Я здесь был, давно, да? И у меня здесь были друзья, даже родственники здесь учились. Я сам чуть было не попал к вам, но потом попал в строительный институт, проучился там пару лет, но был не в ладах с Начертательной геометрией, с эпюрами — и бросил это дело. Не знаю, к лучшему или нет.
Ну ладно. Теперь послушайте несколько спортивных песен. Сейчас только что прошла Олимпиада, готовимся к новой, и просто уместно спеть несколько спортивных песен, верно? Одну песню вы наверняка знаете, вторую, может быть, не очень, а третью — нет. Итак, первая песня называется «Бег на длинную дистанцию (марафон)». Я вижу, что некоторые знают. Но эта песня написана не по поводу марафона, как вы знаете, а по поводу некоторых комментариев к хоккейным матчам и футбольным, когда не задумываются наши комментаторы и такие словосочетания употребляют, которые в данной ситуации ну совсем невозможны. «Вот еще одну шайбу забили наши чехословацкие друзья!» Я всегда думаю: ну почему друзья, если забили шайбу. Они — соперники и противники на поле, а друзья — до того и после того, на здоровье, пожалуйста… В общем, это как история о том, как однажды режиссер один работал в Узбекистане с цыганским ансамблем и все говорил: «Товарищи цыгане! Встаньте туда! Товарищи цыгане, встаньте…» Они говорят: «Сейчас, товарищ узбек!» И сразу все стало на место. Можно национальности поменять, конечно, но все равно это не меняет дела. Просто надо думать, когда употребляешь какие-то слова. Итак…
Я бегу, бегу, бегу, бегу, бегу, бегу, бегу, бегу…
Значит, так… Несколько слов… «Хотелось бы знать ваше мнение на этот счет: какова, по-вашему, цель искусства? Заранее благодарен…» Вы знаете, я никогда не отвечаю на такие вопросы. В общем, это всегда… Даже по телевидению, во всяких «кинопанорамах» — вы никогда не обращали внимания, как разоблачают себя артисты, которые для вас были всегда в ореоле какой-то таинственности, недосказанности? Нет? Как их на «Кинопанораму» вызывают и говорят: «Как вы работали над ролью?» Они отвечают: «Я с режиссером вместе работал, мы вместе подумали, что этот человек не просто плохой человек, в нем обязательно есть что-то хорошее. И мы стали искать, где он плохой, а где он хороший, чтобы потом сыграть…»

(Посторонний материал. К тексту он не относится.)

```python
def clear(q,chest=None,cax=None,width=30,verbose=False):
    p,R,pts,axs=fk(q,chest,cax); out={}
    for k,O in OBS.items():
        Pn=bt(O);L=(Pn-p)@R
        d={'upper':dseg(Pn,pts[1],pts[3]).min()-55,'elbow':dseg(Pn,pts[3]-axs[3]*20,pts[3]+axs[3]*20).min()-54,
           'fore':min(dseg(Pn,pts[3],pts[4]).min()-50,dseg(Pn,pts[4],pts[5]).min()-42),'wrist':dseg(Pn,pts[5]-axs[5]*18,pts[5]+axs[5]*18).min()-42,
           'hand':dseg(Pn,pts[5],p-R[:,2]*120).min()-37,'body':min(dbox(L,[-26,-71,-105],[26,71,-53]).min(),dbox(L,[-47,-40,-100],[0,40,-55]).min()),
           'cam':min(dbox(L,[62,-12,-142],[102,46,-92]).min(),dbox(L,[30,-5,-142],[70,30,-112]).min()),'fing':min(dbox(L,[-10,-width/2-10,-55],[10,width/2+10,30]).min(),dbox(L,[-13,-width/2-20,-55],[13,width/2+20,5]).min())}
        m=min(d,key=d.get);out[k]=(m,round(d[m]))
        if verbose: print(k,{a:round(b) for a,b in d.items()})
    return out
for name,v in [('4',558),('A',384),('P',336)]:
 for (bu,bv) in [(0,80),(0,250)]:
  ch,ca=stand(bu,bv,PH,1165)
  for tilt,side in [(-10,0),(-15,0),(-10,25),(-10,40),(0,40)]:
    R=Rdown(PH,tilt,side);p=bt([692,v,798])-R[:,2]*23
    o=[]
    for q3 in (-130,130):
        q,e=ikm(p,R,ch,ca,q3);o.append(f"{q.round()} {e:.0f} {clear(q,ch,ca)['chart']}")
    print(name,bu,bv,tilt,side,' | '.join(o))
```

Ну зачем вы спрашиваете про мои «мысли об искусстве» или «каковы цели искусства?»? Гуманизм — цель искусства. Конечно. Ну и что? Вы же не хотите, чтобы я старался показаться вам умнее, чем есть на самом деле, зачем? Все, что я думаю об искусстве, о жизни, о людях, — все это заключено в моих песнях. Вот слушайте их и сами смотрите, что я хочу от этой жизни.